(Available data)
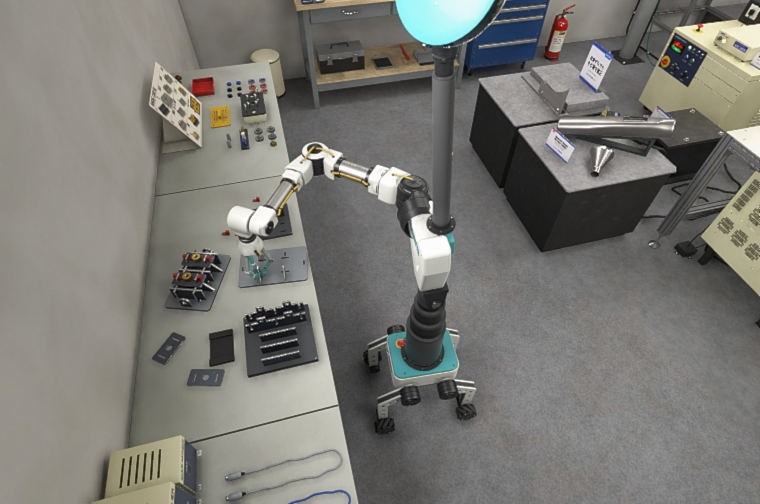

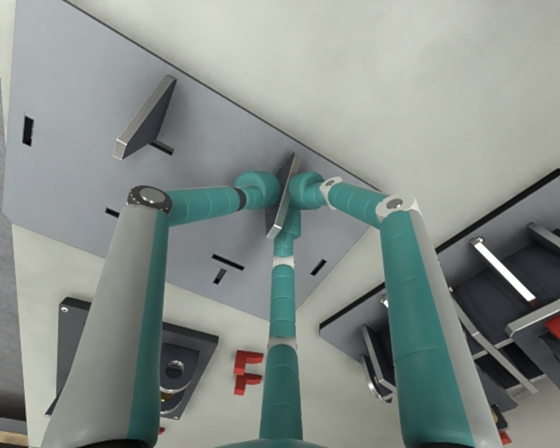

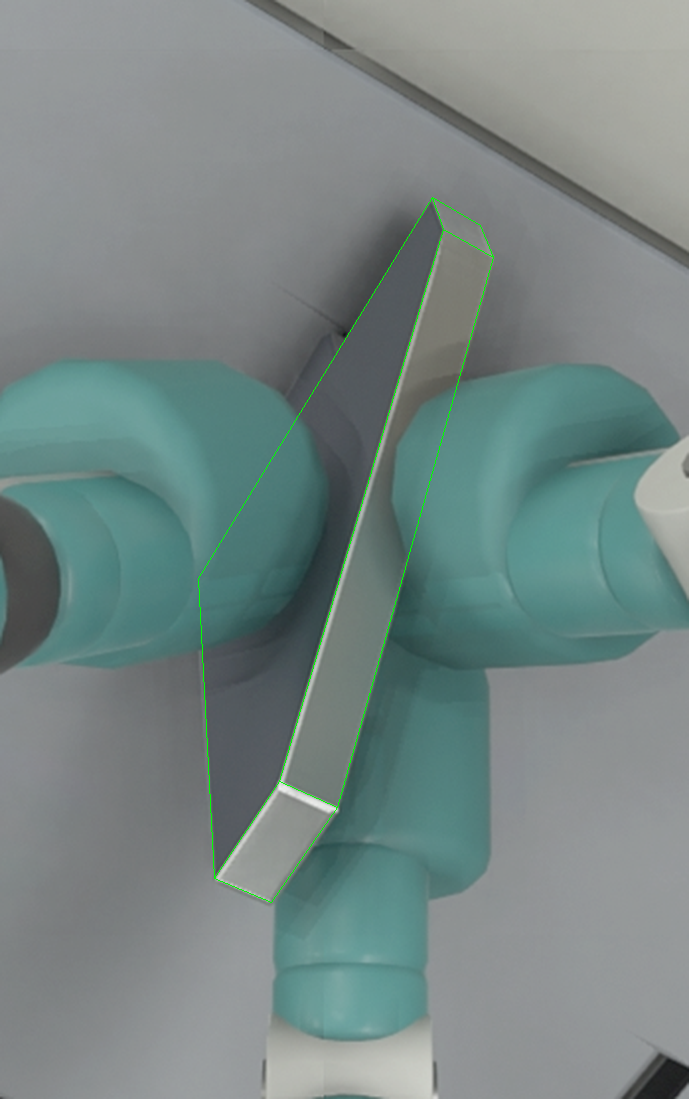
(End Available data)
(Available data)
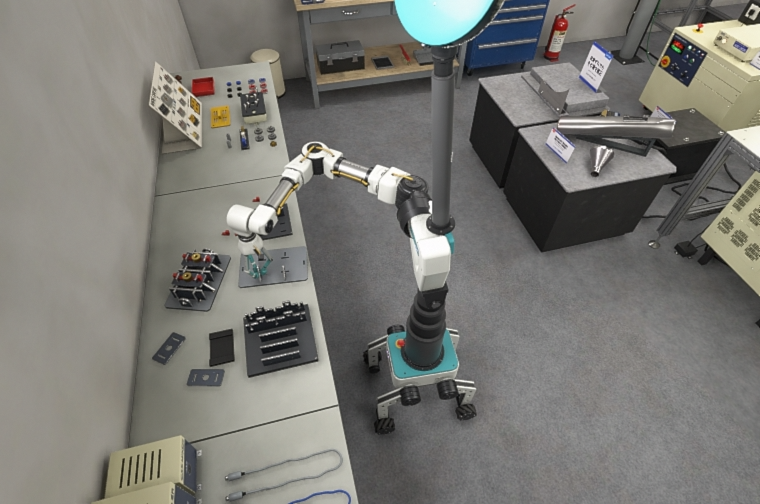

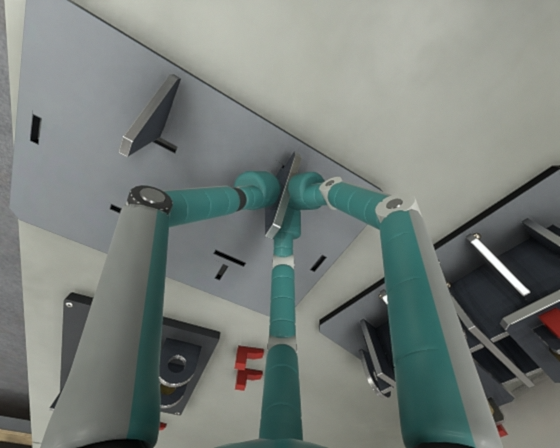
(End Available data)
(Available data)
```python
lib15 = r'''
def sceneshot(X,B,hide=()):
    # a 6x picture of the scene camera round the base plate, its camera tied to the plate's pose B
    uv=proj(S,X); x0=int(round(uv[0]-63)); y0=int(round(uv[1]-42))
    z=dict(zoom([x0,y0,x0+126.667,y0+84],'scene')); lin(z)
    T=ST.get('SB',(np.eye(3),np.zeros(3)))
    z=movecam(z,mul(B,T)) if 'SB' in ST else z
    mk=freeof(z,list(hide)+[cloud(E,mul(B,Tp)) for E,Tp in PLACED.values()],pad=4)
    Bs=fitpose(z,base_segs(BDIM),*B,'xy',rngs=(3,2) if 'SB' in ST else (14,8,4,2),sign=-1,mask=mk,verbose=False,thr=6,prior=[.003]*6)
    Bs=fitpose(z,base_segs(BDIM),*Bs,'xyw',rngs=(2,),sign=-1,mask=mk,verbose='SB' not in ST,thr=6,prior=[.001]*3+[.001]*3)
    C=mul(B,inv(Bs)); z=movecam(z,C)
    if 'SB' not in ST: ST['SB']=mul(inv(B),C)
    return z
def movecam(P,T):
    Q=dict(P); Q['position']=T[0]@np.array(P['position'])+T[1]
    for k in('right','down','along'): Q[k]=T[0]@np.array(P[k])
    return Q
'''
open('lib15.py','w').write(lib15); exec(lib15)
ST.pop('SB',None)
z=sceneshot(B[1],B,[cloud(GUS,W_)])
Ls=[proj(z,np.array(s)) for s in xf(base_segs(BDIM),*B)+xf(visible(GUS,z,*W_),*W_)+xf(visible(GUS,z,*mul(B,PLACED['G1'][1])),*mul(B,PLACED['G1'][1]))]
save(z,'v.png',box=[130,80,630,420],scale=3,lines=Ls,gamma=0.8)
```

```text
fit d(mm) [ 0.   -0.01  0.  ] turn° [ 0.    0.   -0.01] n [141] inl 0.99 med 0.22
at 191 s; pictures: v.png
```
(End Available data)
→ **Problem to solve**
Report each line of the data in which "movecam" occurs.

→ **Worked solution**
    z=movecam(z,mul(B,T)) if 'SB' in ST else z
    C=mul(B,inv(Bs)); z=movecam(z,C)
def movecam(P,T):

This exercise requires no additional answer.